- Born: November 29, 1910
- Died: November 22, 1989 (aged 78)
- Education: Wittenberg University Michigan State University University of Michigan
- Occupation: Educational psychologist
- Employer: Michigan State University
- Spouse: Wilma Frances Sackett
- Children: 3 daughters

= Paul Dressel =

American educational psychologist

Paul Leroy Dressel (November 29, 1910 – November 22, 1989) was an American educational psychologist.
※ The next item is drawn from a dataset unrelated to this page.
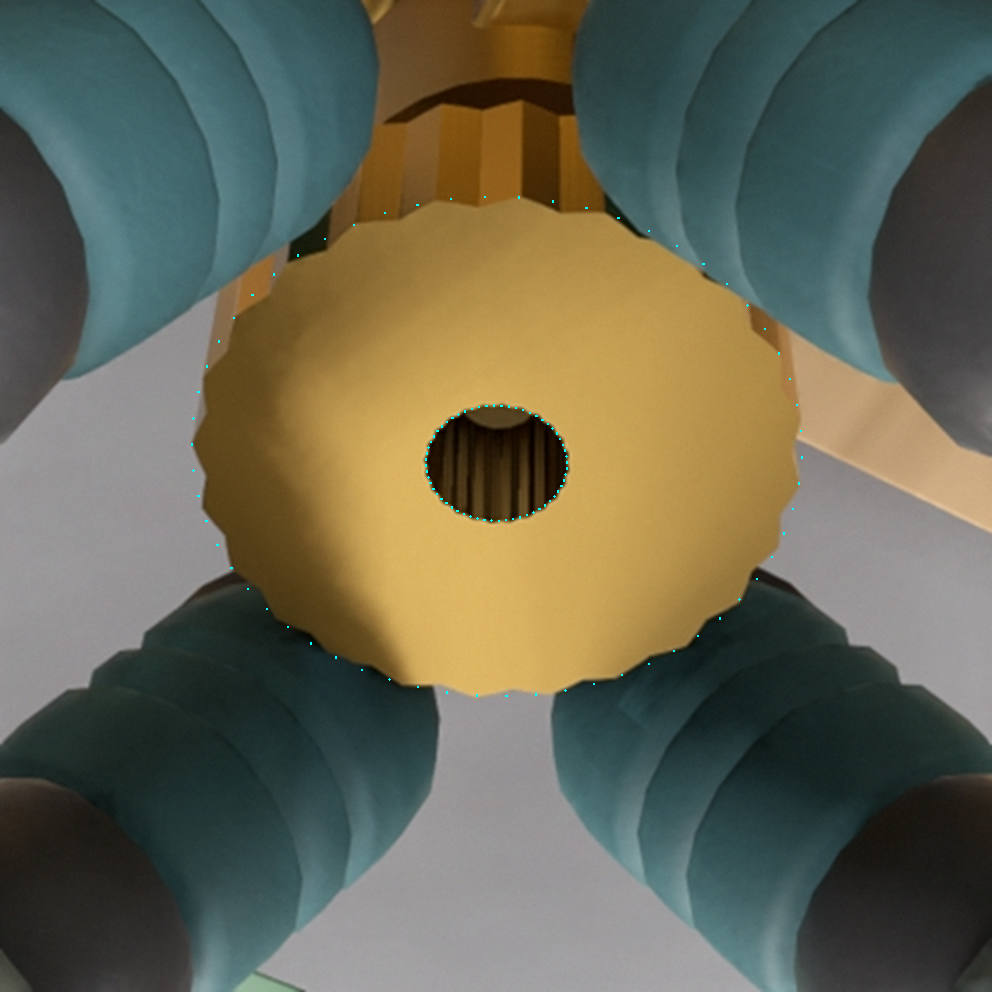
He was the founding director of the Counseling Center at Michigan State University, and the author of several books.

==Early life==
Dressel was born on November 29, 1910. He graduated from Wittenberg University, where he earned a bachelor's degree in 1931. He earned a master's degree from Michigan State University in 1934, and a PhD from the University of Michigan in 1939.

==Career==
Dressel began his career as a statistician. He joined Michigan State University as the chairman of its board of examiners. When MSU students first took the Graduate Record Examinations as an experiment for the Carnegie Foundation for the Advancement of Teaching in 1943, it was Dressel who analyzed the results.
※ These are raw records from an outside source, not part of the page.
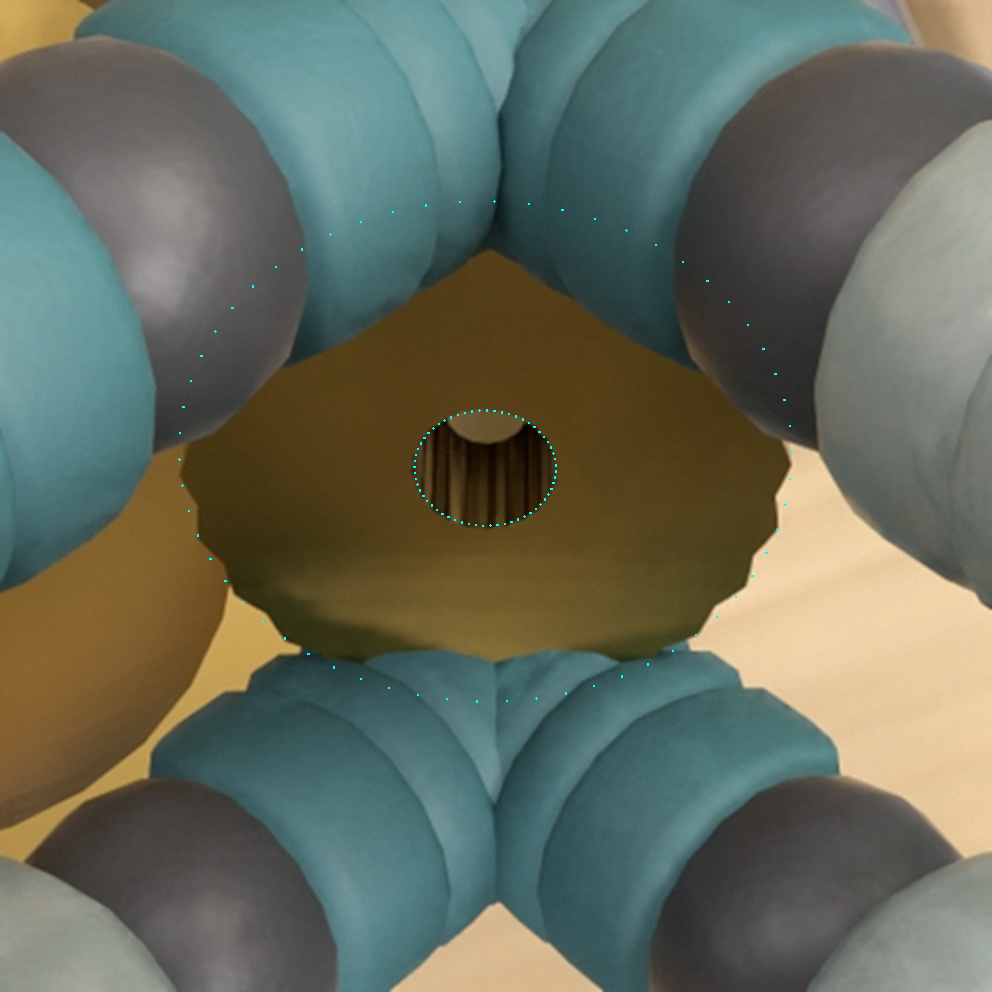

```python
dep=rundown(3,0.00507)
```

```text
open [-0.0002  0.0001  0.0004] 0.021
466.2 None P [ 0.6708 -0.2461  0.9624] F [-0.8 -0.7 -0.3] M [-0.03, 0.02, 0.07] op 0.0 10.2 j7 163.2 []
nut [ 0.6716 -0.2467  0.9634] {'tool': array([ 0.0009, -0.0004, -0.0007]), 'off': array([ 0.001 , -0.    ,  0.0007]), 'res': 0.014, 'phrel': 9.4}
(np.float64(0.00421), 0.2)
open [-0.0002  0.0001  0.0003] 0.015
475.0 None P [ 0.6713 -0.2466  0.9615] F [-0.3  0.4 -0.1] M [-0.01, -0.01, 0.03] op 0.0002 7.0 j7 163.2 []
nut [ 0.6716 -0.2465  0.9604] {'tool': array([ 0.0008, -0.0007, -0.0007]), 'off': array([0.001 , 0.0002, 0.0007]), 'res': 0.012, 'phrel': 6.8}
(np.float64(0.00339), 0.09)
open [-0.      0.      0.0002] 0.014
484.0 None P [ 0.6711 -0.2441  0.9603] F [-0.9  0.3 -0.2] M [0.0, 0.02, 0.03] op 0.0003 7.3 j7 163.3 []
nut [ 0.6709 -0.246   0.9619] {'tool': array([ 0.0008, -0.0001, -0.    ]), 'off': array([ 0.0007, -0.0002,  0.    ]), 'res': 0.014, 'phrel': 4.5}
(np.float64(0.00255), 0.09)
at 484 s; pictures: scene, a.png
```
Dressel founded MSU's Counseling Center for returning veterans of World War II, and he served as its director until 1981. He was also the director of the Office of Institutional Research from 1959 to 1961, and the Assistant Provost from 1961 to 1964.

Dressel was the author of several books, including College To University: The Hannah Years at Michigan State, 1935-1969.

==Personal life and death==
Dressel married Wilma Frances Sackett. They had three daughters. He died on November 22, 1989, at 78.